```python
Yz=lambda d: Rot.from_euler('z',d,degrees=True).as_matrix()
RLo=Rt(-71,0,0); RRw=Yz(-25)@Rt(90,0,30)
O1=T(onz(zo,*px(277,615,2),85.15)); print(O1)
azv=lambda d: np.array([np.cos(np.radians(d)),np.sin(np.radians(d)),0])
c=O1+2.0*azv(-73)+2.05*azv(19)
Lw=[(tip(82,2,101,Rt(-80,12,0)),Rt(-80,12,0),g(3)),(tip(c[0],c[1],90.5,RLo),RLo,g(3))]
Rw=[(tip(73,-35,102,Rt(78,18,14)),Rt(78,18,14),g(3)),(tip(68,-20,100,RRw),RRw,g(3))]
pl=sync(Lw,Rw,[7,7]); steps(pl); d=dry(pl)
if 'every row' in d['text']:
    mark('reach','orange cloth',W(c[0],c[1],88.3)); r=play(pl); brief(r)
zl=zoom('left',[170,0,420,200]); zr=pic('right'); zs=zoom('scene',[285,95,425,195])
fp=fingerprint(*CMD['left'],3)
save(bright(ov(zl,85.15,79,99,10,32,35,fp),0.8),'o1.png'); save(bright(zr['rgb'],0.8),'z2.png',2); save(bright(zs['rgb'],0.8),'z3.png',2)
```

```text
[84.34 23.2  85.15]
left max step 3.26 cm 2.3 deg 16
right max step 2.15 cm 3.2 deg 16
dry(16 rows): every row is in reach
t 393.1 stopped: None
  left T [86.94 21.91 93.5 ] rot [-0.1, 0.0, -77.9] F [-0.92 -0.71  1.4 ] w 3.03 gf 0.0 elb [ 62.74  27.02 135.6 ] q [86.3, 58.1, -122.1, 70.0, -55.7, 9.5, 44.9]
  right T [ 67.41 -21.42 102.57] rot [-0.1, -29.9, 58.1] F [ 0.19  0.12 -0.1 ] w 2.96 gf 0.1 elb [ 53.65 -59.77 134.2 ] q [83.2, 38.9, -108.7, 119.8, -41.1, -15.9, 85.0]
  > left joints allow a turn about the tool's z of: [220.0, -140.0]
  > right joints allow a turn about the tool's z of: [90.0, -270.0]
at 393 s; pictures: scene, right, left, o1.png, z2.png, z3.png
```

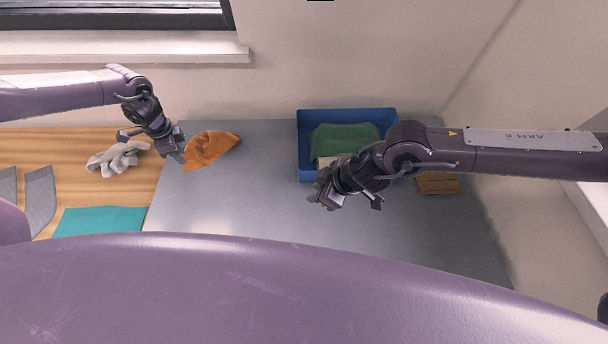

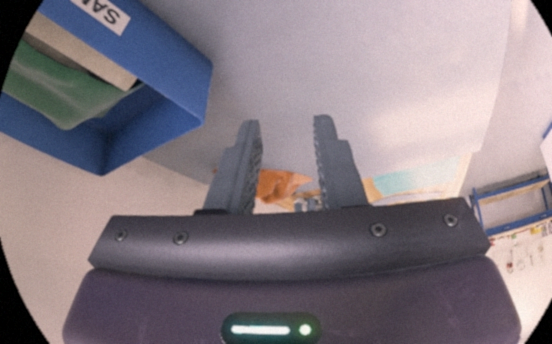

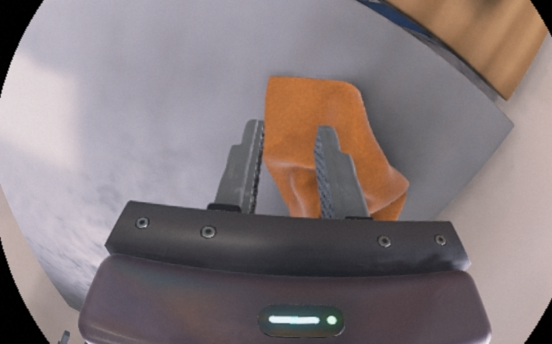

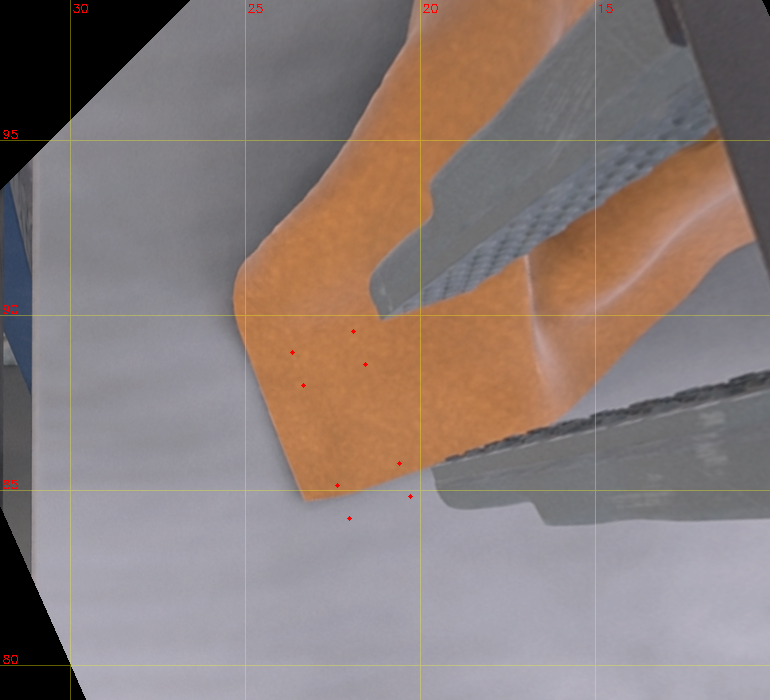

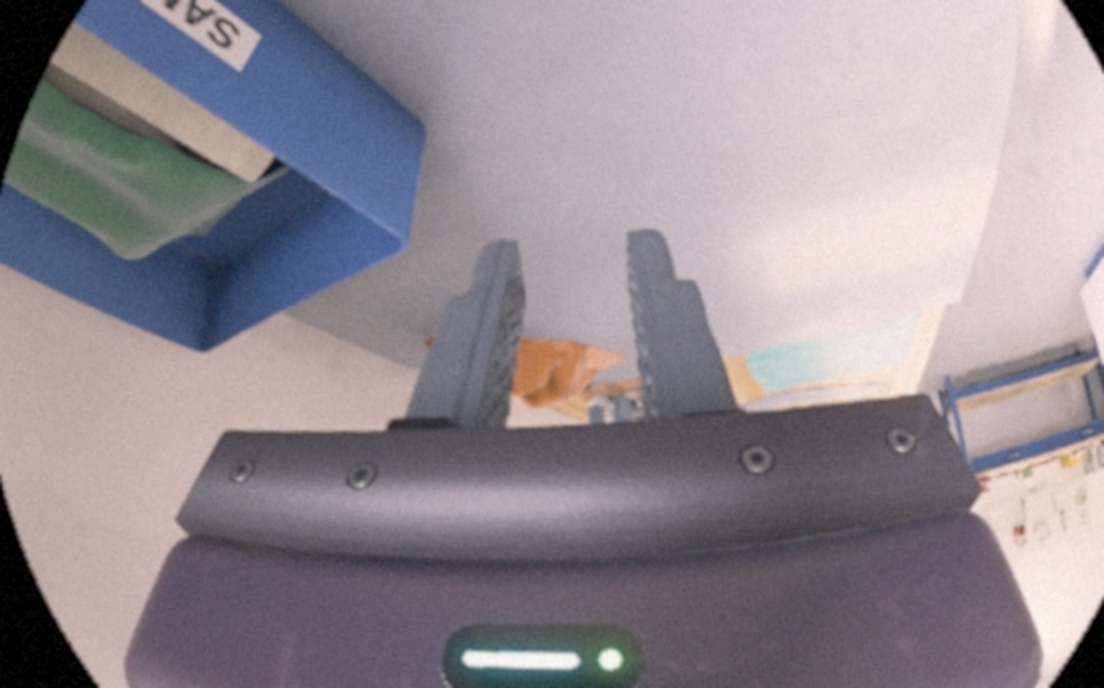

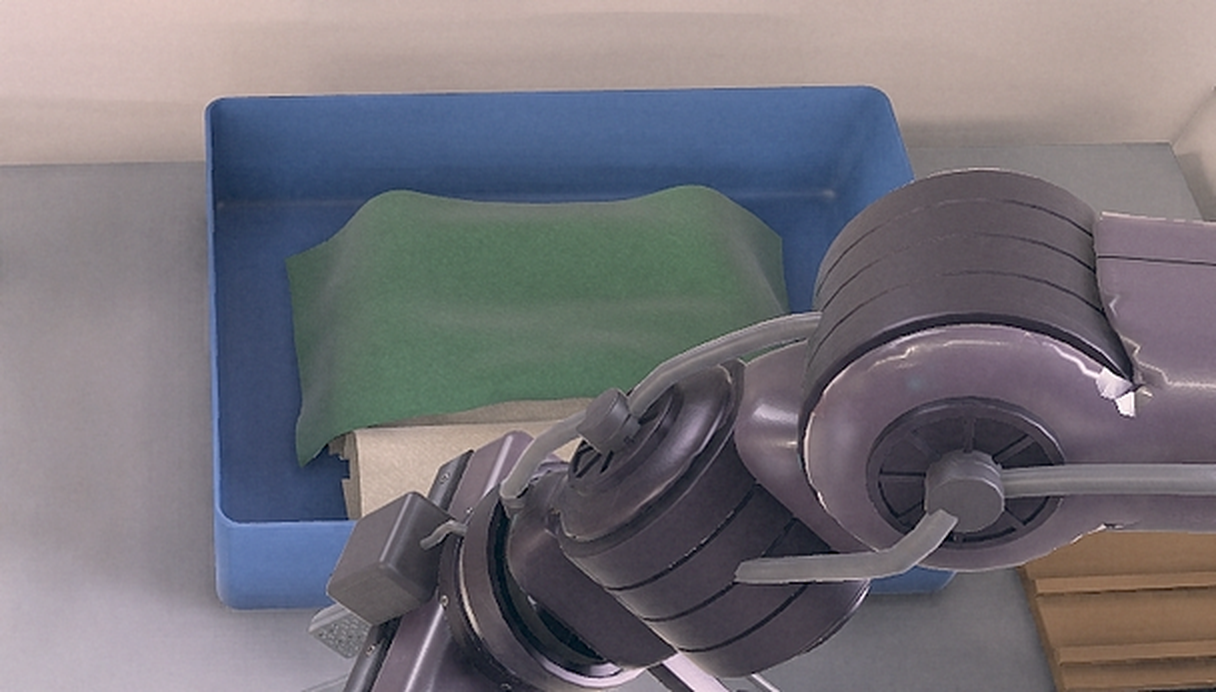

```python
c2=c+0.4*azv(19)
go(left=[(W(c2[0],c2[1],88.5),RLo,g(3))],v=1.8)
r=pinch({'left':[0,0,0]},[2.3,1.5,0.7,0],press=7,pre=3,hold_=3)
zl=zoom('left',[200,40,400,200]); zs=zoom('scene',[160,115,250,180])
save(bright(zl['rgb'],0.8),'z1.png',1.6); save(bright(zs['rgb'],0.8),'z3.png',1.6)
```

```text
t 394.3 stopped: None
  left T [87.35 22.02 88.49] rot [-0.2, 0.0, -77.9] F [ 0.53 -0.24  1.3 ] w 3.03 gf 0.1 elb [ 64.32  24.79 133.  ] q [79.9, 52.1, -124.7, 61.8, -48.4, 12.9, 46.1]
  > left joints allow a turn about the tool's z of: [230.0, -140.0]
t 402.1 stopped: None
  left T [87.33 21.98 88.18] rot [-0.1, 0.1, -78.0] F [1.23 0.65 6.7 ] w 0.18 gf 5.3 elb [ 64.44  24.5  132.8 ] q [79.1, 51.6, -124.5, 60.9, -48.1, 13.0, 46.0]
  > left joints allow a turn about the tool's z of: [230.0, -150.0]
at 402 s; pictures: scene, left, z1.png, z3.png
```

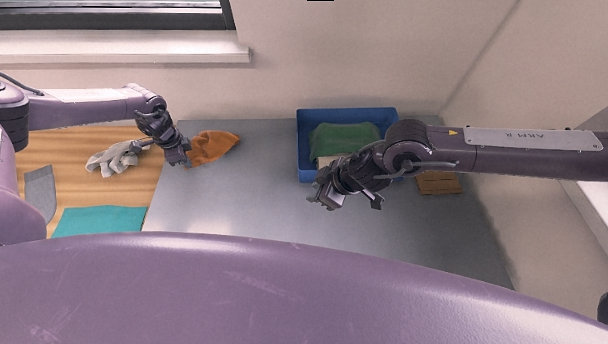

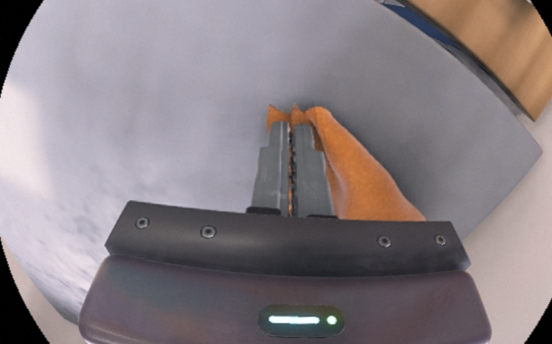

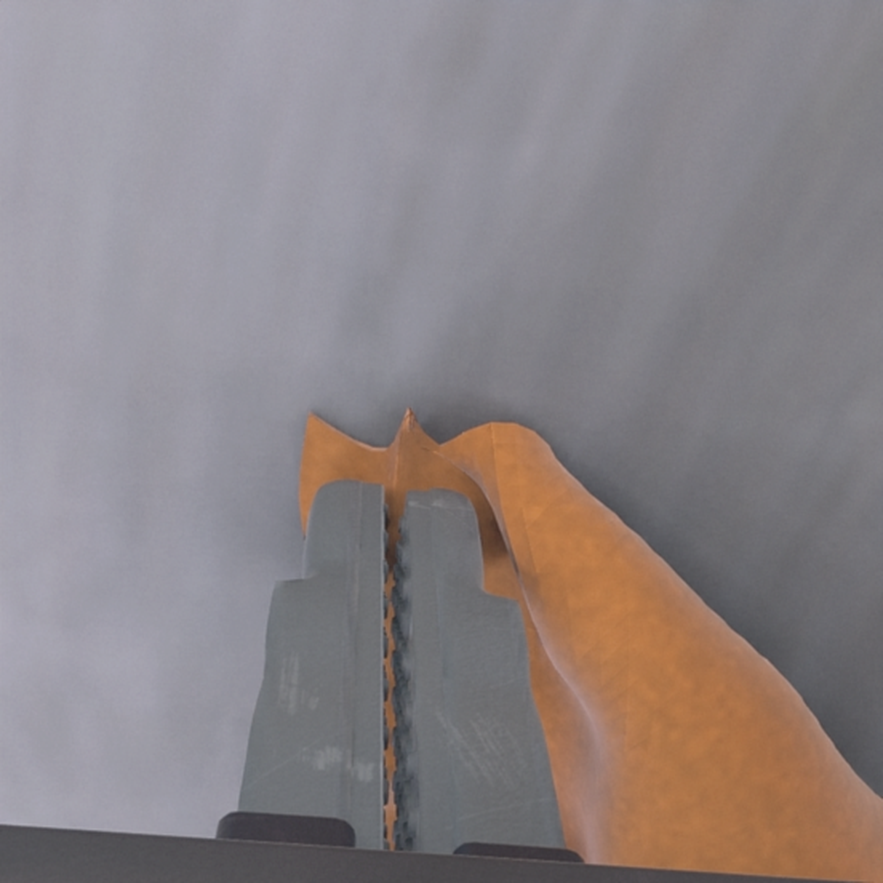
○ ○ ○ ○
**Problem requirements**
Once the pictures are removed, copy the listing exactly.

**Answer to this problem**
```python
Yz=lambda d: Rot.from_euler('z',d,degrees=True).as_matrix()
RLo=Rt(-71,0,0); RRw=Yz(-25)@Rt(90,0,30)
O1=T(onz(zo,*px(277,615,2),85.15)); print(O1)
azv=lambda d: np.array([np.cos(np.radians(d)),np.sin(np.radians(d)),0])
c=O1+2.0*azv(-73)+2.05*azv(19)
Lw=[(tip(82,2,101,Rt(-80,12,0)),Rt(-80,12,0),g(3)),(tip(c[0],c[1],90.5,RLo),RLo,g(3))]
Rw=[(tip(73,-35,102,Rt(78,18,14)),Rt(78,18,14),g(3)),(tip(68,-20,100,RRw),RRw,g(3))]
pl=sync(Lw,Rw,[7,7]); steps(pl); d=dry(pl)
if 'every row' in d['text']:
    mark('reach','orange cloth',W(c[0],c[1],88.3)); r=play(pl); brief(r)
zl=zoom('left',[170,0,420,200]); zr=pic('right'); zs=zoom('scene',[285,95,425,195])
fp=fingerprint(*CMD['left'],3)
save(bright(ov(zl,85.15,79,99,10,32,35,fp),0.8),'o1.png'); save(bright(zr['rgb'],0.8),'z2.png',2); save(bright(zs['rgb'],0.8),'z3.png',2)
```

```text
[84.34 23.2  85.15]
left max step 3.26 cm 2.3 deg 16
right max step 2.15 cm 3.2 deg 16
dry(16 rows): every row is in reach
t 393.1 stopped: None
  left T [86.94 21.91 93.5 ] rot [-0.1, 0.0, -77.9] F [-0.92 -0.71  1.4 ] w 3.03 gf 0.0 elb [ 62.74  27.02 135.6 ] q [86.3, 58.1, -122.1, 70.0, -55.7, 9.5, 44.9]
  right T [ 67.41 -21.42 102.57] rot [-0.1, -29.9, 58.1] F [ 0.19  0.12 -0.1 ] w 2.96 gf 0.1 elb [ 53.65 -59.77 134.2 ] q [83.2, 38.9, -108.7, 119.8, -41.1, -15.9, 85.0]
  > left joints allow a turn about the tool's z of: [220.0, -140.0]
  > right joints allow a turn about the tool's z of: [90.0, -270.0]
at 393 s; pictures: scene, right, left, o1.png, z2.png, z3.png
```







```python
c2=c+0.4*azv(19)
go(left=[(W(c2[0],c2[1],88.5),RLo,g(3))],v=1.8)
r=pinch({'left':[0,0,0]},[2.3,1.5,0.7,0],press=7,pre=3,hold_=3)
zl=zoom('left',[200,40,400,200]); zs=zoom('scene',[160,115,250,180])
save(bright(zl['rgb'],0.8),'z1.png',1.6); save(bright(zs['rgb'],0.8),'z3.png',1.6)
```

```text
t 394.3 stopped: None
  left T [87.35 22.02 88.49] rot [-0.2, 0.0, -77.9] F [ 0.53 -0.24  1.3 ] w 3.03 gf 0.1 elb [ 64.32  24.79 133.  ] q [79.9, 52.1, -124.7, 61.8, -48.4, 12.9, 46.1]
  > left joints allow a turn about the tool's z of: [230.0, -140.0]
t 402.1 stopped: None
  left T [87.33 21.98 88.18] rot [-0.1, 0.1, -78.0] F [1.23 0.65 6.7 ] w 0.18 gf 5.3 elb [ 64.44  24.5  132.8 ] q [79.1, 51.6, -124.5, 60.9, -48.1, 13.0, 46.0]
  > left joints allow a turn about the tool's z of: [230.0, -150.0]
at 402 s; pictures: scene, left, z1.png, z3.png
```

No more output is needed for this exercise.